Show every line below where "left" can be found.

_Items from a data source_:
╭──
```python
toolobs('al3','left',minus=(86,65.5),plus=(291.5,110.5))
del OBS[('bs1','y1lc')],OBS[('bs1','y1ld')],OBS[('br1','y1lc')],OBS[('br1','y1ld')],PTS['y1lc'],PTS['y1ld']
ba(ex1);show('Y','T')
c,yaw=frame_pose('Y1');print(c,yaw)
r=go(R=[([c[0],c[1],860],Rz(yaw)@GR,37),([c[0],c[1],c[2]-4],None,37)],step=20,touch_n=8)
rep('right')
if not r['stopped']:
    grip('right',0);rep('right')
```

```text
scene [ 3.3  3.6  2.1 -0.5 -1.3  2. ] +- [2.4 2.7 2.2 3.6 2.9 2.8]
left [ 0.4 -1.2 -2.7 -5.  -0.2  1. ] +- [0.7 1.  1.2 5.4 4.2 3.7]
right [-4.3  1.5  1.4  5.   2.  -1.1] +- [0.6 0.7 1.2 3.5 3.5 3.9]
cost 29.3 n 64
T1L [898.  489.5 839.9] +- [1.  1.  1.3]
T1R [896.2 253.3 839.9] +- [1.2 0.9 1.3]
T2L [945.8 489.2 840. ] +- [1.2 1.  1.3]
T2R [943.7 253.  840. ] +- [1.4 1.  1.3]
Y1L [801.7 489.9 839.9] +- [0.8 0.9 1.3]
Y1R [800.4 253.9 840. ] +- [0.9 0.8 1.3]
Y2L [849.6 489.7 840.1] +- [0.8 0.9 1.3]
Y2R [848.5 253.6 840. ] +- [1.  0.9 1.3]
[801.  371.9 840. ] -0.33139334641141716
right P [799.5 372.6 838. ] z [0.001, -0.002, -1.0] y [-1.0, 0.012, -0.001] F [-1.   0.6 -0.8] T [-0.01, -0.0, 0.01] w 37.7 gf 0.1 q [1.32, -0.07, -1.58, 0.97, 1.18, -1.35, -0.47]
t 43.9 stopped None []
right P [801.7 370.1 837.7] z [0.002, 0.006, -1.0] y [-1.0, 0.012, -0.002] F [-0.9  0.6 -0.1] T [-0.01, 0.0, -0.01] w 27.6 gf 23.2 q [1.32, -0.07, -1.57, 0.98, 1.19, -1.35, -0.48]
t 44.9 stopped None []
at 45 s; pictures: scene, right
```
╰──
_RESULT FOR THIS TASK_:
toolobs('al3','left',minus=(86,65.5),plus=(291.5,110.5))
left [ 0.4 -1.2 -2.7 -5.  -0.2  1. ] +- [0.7 1.  1.2 5.4 4.2 3.7]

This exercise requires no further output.